Mesoscale lens design impact on sub-wavelength terahertz imaging resolution

Abstract

[EN]Terahertz (THz) technology has garnered significant interest due to its unique capability to penetrate non-metallic materials and deliver detailed spectral data, making it highly adaptable for applications such as medical imaging, security screening, quality assurance, and high-speed communications [1]. However, conventional THz imaging systems often face limitations in spatial resolution due to the diffraction limit imposed by their relative long wavelengths. This constraint poses a significant challenge in developing practical THz imaging and detection systems for real-world use [2]. To address these limitations, various methods to enhance THz detection have been reported [3]. One particularly promising approach is the so-called terajet effect [4-9], which employs mesoscale dielectric particles, with dimensions comparable to the wavelength, to focus THz waves beyond the diffraction limit. This method is akin to the photonic nanojet effect observed in the visible spectrum but adapted for THz frequencies [6]. The terajet effect creates a tightly focused, high-intensity beam that significantly enhances the localization of the electromagnetic field [4]. By concentrating THz beams into sub-wavelength regions, this effect not only improves field localization but also boosts detector sensitivity, offering a potential solution to the resolution challenges of traditional THz systems. Previous research has primarily focused on simple geometries like spheres [7] and cuboids [8], while these studies have explored a particular lens geometry, a systematic experimental comparison of different shapes of lenses across multiple frequencies has not been explored yet.
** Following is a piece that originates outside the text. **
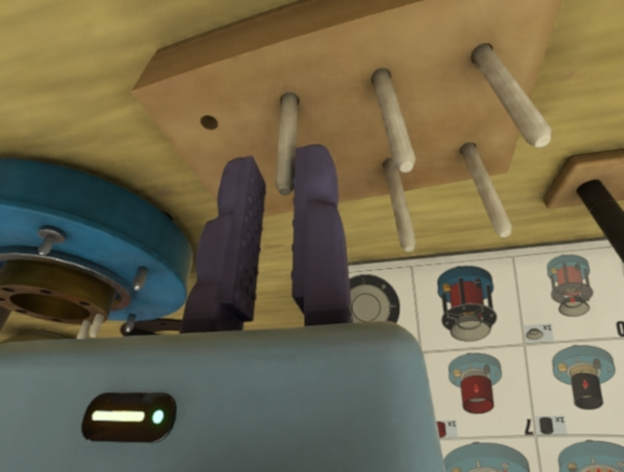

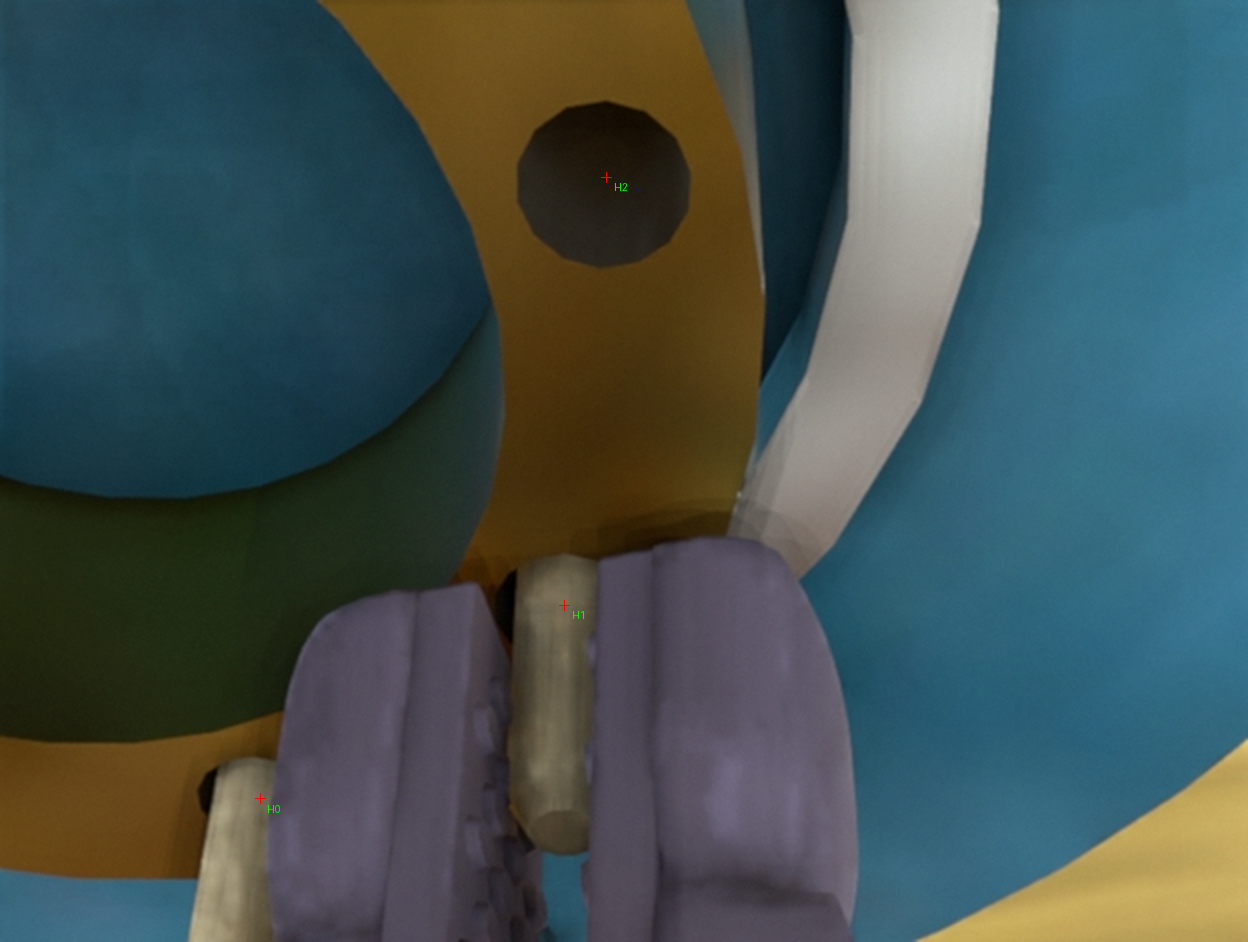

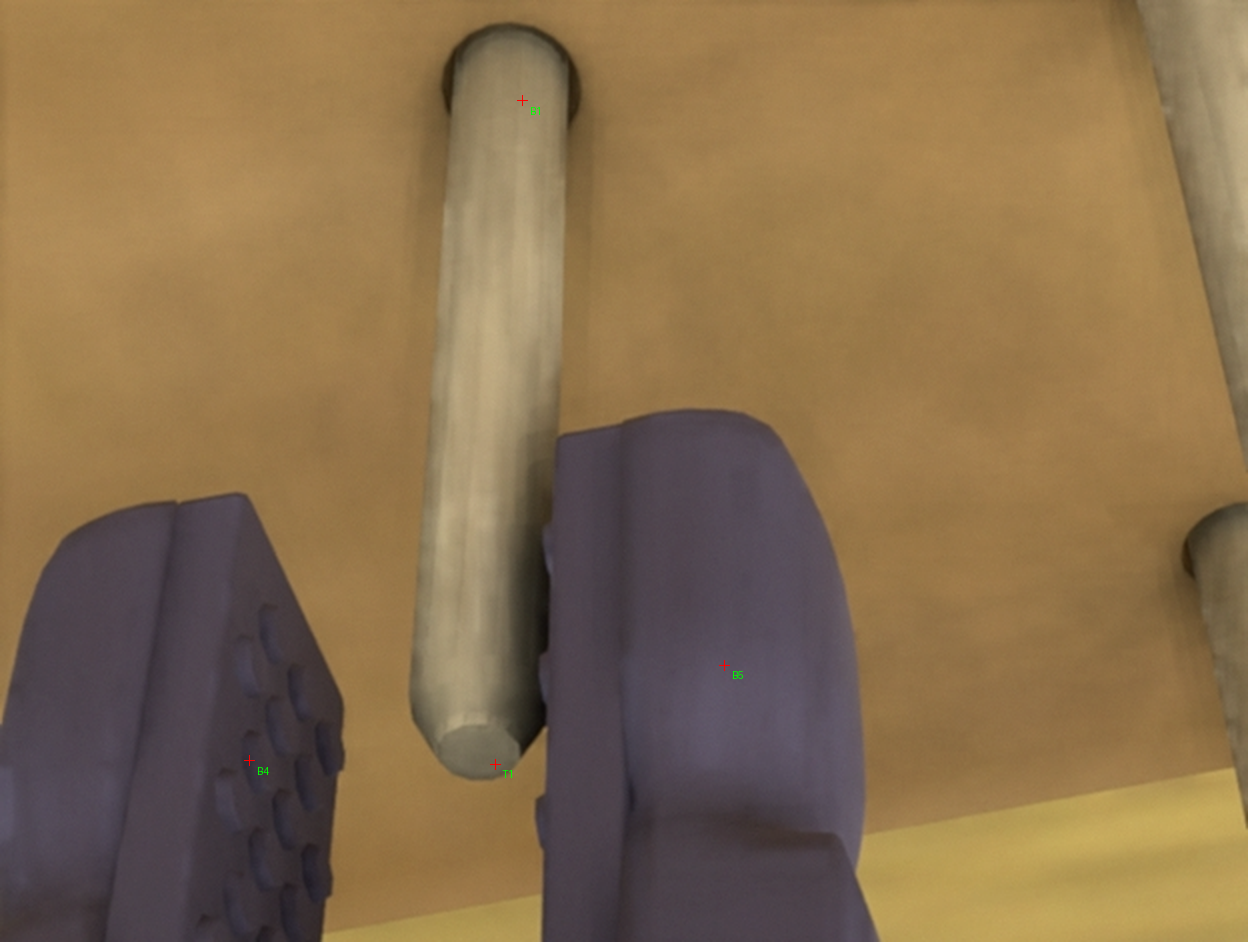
This report aims to address that gap by systematically studying the impact of lens shape and size on the terajet effect by fabricating and testing PTFE lenses of various geometries at frequencies of 0.15 THz and 0.3 THz. Our findings suggest that optimizing THz imaging and detection systems requires tailored lens designs, as there is no one-size-fits-all solution. This work provides valuable insights into enhancing THz imaging and detection through strategic lens design.